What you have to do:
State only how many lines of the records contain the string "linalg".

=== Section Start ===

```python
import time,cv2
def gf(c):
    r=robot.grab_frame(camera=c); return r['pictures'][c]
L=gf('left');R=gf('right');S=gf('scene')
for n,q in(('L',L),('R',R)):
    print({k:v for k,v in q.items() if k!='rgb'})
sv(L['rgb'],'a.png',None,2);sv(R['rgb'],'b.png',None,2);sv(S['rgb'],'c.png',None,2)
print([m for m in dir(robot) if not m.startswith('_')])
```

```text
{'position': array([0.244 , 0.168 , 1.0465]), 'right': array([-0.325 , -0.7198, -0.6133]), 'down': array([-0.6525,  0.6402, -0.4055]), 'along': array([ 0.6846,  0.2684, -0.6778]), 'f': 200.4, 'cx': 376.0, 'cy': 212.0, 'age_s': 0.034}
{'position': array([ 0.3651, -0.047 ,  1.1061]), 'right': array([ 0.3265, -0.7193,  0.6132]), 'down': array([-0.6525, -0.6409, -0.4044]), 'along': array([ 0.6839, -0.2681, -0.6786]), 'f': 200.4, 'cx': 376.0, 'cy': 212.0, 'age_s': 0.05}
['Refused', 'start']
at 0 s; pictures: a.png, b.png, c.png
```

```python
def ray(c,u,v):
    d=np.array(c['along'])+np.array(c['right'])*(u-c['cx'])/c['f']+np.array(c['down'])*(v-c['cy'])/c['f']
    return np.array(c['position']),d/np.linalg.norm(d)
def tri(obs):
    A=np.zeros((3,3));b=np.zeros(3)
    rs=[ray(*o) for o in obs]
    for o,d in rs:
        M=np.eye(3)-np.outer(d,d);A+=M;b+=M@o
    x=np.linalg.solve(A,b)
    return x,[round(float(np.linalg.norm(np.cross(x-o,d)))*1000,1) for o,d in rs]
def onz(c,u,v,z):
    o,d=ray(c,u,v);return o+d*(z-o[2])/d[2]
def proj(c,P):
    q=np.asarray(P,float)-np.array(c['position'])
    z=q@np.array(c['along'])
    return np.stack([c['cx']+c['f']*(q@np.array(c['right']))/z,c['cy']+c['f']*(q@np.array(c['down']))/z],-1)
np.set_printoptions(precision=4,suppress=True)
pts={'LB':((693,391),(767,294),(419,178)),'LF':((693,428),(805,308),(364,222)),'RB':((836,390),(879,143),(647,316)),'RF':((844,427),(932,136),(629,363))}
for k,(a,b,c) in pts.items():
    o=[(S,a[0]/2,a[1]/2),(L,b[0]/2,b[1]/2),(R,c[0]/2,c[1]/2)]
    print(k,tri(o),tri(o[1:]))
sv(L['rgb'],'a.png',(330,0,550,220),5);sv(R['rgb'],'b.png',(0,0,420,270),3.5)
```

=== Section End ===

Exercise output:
3